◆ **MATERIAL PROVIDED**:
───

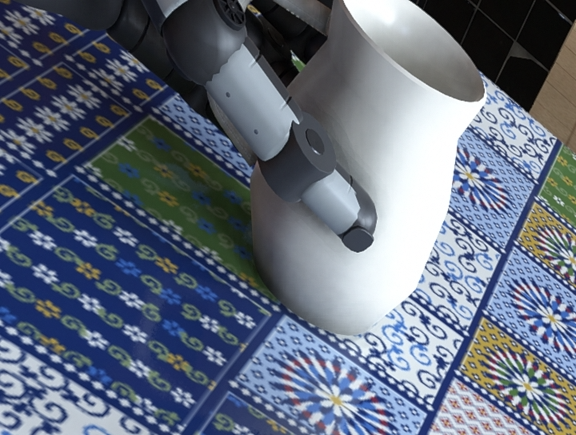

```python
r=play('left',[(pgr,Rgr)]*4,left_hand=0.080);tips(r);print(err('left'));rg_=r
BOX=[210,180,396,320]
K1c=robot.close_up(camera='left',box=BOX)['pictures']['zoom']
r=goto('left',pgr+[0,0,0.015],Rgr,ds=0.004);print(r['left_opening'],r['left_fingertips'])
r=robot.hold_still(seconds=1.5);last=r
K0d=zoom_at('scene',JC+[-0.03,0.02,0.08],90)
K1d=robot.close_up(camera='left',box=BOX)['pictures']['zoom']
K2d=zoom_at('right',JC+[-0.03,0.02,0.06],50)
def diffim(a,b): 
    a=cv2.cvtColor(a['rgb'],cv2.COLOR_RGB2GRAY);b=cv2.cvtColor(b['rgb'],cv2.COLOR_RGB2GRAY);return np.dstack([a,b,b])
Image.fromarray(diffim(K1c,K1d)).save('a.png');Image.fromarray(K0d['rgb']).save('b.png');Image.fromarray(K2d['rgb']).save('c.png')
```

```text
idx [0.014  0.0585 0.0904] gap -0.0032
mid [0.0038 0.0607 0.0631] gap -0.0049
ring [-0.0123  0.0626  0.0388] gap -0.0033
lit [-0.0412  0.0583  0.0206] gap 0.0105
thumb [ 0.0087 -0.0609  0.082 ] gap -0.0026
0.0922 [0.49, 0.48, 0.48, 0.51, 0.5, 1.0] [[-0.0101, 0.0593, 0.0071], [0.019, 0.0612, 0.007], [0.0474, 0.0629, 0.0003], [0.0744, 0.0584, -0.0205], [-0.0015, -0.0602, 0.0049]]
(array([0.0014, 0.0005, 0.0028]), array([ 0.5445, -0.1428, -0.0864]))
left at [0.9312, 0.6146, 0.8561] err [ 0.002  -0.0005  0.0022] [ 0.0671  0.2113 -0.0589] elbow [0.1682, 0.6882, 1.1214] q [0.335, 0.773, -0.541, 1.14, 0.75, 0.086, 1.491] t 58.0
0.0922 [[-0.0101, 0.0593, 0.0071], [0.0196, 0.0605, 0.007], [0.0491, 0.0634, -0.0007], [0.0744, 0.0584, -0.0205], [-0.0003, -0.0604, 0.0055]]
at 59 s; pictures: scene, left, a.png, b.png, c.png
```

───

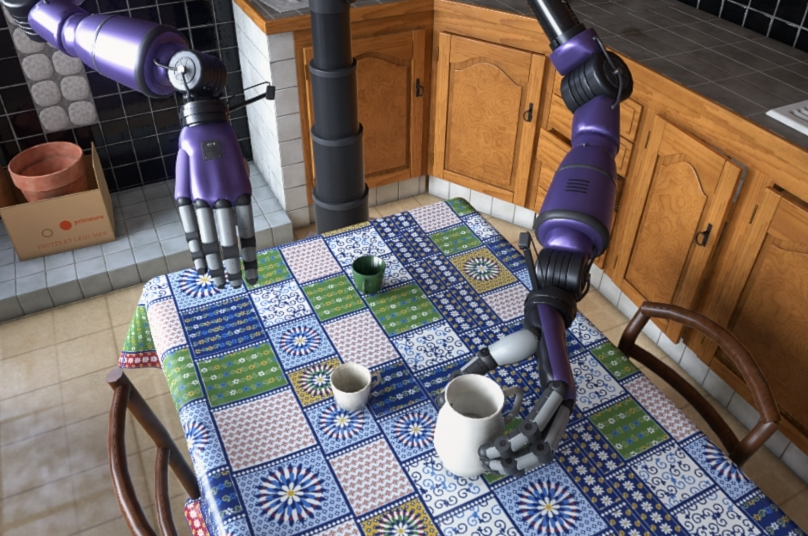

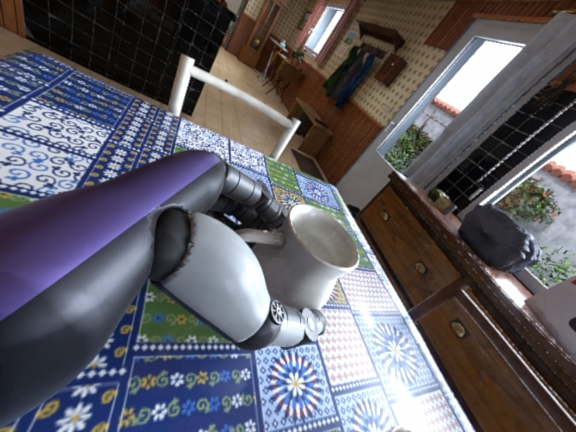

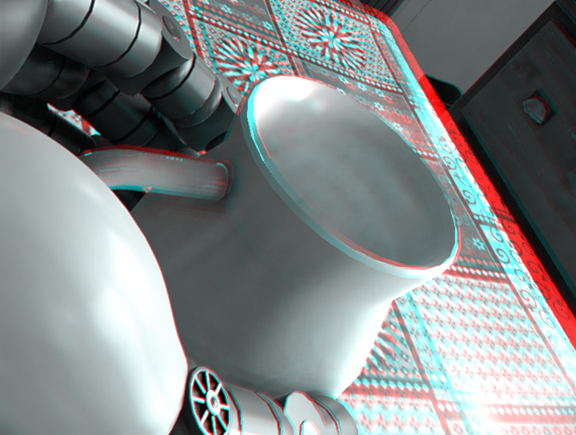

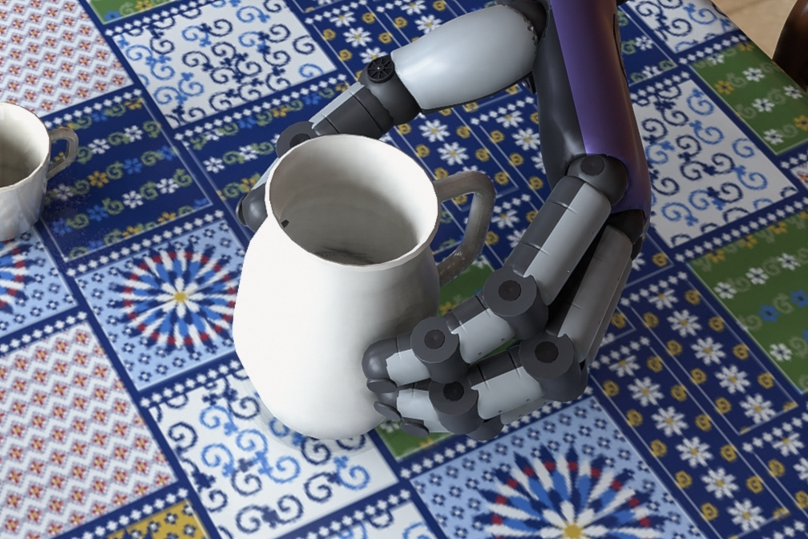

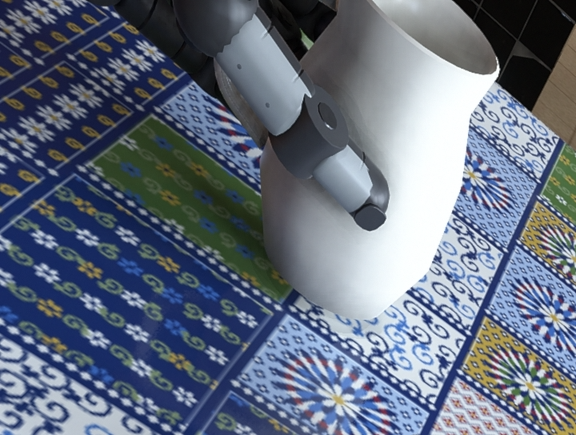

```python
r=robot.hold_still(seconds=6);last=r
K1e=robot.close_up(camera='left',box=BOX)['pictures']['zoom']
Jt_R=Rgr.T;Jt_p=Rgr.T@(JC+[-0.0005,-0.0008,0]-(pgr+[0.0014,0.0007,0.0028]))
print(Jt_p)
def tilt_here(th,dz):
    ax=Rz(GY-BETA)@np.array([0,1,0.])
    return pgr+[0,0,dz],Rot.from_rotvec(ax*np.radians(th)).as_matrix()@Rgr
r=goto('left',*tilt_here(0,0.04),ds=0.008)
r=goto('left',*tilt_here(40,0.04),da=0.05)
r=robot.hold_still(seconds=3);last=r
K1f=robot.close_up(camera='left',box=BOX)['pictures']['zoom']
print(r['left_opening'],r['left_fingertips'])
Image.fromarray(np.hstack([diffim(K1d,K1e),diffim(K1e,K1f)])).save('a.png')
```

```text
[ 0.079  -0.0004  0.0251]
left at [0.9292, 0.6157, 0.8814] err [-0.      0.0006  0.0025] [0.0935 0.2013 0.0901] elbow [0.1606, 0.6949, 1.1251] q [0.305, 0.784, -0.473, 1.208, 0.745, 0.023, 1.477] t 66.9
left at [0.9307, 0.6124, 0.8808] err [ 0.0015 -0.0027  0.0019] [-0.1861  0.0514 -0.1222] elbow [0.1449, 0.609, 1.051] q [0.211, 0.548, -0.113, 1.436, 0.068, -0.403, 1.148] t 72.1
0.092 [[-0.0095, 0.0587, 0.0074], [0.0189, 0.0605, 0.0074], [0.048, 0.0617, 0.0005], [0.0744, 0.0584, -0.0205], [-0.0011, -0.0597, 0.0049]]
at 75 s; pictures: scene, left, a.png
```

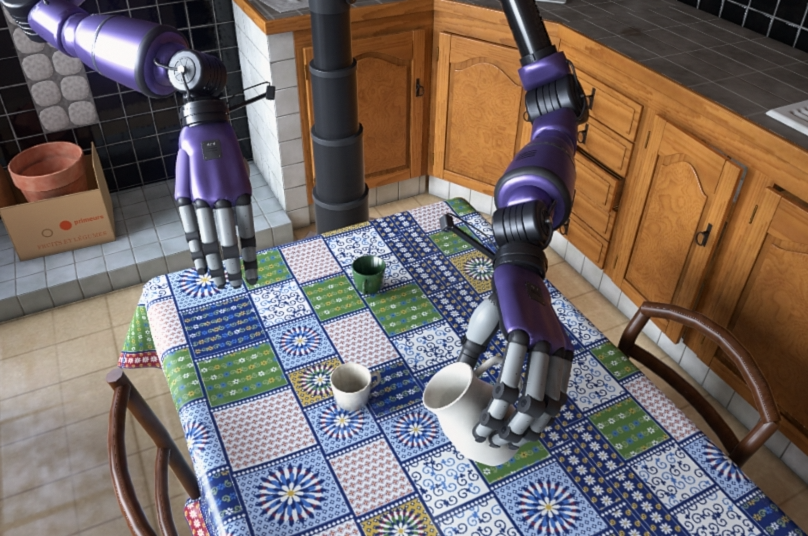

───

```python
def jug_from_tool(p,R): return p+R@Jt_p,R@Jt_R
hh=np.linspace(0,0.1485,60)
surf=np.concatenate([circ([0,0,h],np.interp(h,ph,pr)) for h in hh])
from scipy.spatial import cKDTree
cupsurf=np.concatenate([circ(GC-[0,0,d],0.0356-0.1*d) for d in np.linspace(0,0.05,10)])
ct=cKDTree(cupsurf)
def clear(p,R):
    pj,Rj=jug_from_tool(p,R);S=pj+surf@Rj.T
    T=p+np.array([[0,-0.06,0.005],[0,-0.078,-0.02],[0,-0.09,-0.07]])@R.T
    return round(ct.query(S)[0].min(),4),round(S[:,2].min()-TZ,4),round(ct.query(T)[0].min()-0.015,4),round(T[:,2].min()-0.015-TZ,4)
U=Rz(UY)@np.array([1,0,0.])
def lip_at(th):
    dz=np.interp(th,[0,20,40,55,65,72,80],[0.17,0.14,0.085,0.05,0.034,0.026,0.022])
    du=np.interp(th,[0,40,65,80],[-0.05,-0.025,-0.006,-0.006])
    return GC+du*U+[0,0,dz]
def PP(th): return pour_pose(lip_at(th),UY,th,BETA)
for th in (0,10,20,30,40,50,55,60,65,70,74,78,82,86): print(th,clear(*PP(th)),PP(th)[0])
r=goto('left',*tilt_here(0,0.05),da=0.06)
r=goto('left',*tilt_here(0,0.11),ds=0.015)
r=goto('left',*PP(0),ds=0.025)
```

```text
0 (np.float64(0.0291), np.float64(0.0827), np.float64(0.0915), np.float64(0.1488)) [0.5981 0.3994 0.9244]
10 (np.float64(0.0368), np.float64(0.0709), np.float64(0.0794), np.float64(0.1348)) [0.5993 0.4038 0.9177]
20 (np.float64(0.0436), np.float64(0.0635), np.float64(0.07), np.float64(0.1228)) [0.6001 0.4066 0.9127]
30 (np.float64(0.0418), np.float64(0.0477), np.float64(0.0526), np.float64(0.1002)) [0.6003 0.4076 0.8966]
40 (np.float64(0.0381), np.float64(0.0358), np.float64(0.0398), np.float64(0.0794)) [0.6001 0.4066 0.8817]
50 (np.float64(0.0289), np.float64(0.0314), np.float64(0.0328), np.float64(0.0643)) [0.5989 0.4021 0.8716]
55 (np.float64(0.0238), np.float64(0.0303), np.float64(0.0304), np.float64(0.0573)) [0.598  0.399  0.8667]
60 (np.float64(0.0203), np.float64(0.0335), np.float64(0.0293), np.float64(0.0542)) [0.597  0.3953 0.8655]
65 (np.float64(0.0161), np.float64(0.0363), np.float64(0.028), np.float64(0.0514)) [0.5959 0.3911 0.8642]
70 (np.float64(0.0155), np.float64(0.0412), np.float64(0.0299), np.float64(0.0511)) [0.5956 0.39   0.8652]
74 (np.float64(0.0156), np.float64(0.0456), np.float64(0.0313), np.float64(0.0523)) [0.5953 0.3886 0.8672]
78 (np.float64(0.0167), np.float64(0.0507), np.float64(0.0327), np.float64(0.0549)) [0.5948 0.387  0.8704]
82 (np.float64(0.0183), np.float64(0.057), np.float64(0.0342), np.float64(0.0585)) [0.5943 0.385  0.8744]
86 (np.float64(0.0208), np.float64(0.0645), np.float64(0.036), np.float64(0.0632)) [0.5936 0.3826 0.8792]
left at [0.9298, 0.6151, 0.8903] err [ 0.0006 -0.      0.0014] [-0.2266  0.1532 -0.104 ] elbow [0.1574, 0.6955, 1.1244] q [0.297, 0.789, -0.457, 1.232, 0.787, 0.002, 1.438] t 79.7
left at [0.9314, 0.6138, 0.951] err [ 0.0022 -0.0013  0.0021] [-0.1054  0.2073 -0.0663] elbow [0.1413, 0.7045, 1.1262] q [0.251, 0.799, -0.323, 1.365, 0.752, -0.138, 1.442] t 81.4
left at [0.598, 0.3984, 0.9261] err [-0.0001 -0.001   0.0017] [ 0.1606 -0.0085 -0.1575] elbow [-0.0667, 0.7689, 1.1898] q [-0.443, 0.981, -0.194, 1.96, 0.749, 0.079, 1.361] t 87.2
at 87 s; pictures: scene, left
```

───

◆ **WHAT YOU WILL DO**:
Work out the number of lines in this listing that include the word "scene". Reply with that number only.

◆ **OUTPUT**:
4